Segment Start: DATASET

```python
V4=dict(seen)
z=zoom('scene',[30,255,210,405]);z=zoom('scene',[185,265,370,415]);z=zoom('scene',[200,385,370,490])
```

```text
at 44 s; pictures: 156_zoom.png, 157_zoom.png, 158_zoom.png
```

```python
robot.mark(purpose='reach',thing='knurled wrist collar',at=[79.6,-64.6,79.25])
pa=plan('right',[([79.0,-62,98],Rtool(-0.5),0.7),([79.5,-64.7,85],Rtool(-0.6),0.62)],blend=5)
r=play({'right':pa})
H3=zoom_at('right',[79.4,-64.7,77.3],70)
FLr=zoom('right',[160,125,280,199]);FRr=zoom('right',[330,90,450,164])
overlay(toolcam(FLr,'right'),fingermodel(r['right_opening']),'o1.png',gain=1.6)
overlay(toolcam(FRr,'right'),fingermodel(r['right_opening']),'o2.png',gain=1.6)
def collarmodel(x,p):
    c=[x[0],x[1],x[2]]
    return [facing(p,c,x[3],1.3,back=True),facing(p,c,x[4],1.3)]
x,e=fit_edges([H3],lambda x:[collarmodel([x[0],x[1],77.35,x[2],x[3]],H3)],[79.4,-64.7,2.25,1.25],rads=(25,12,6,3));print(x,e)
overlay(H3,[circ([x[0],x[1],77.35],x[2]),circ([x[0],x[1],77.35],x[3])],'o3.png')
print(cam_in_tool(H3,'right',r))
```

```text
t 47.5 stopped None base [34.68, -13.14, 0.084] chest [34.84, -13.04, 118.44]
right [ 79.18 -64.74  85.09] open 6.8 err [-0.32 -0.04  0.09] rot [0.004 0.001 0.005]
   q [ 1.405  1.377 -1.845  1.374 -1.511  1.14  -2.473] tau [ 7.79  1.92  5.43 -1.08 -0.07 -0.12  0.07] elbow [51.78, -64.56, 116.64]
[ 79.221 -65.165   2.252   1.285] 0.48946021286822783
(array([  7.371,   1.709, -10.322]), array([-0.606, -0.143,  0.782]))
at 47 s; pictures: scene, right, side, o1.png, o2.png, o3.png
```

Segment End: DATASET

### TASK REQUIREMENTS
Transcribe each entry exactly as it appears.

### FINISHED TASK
```python
V4=dict(seen)
z=zoom('scene',[30,255,210,405]);z=zoom('scene',[185,265,370,415]);z=zoom('scene',[200,385,370,490])
```

```text
at 44 s; pictures: 156_zoom.png, 157_zoom.png, 158_zoom.png
```

```python
robot.mark(purpose='reach',thing='knurled wrist collar',at=[79.6,-64.6,79.25])
pa=plan('right',[([79.0,-62,98],Rtool(-0.5),0.7),([79.5,-64.7,85],Rtool(-0.6),0.62)],blend=5)
r=play({'right':pa})
H3=zoom_at('right',[79.4,-64.7,77.3],70)
FLr=zoom('right',[160,125,280,199]);FRr=zoom('right',[330,90,450,164])
overlay(toolcam(FLr,'right'),fingermodel(r['right_opening']),'o1.png',gain=1.6)
overlay(toolcam(FRr,'right'),fingermodel(r['right_opening']),'o2.png',gain=1.6)
def collarmodel(x,p):
    c=[x[0],x[1],x[2]]
    return [facing(p,c,x[3],1.3,back=True),facing(p,c,x[4],1.3)]
x,e=fit_edges([H3],lambda x:[collarmodel([x[0],x[1],77.35,x[2],x[3]],H3)],[79.4,-64.7,2.25,1.25],rads=(25,12,6,3));print(x,e)
overlay(H3,[circ([x[0],x[1],77.35],x[2]),circ([x[0],x[1],77.35],x[3])],'o3.png')
print(cam_in_tool(H3,'right',r))
```

```text
t 47.5 stopped None base [34.68, -13.14, 0.084] chest [34.84, -13.04, 118.44]
right [ 79.18 -64.74  85.09] open 6.8 err [-0.32 -0.04  0.09] rot [0.004 0.001 0.005]
   q [ 1.405  1.377 -1.845  1.374 -1.511  1.14  -2.473] tau [ 7.79  1.92  5.43 -1.08 -0.07 -0.12  0.07] elbow [51.78, -64.56, 116.64]
[ 79.221 -65.165   2.252   1.285] 0.48946021286822783
(array([  7.371,   1.709, -10.322]), array([-0.606, -0.143,  0.782]))
at 47 s; pictures: scene, right, side, o1.png, o2.png, o3.png
```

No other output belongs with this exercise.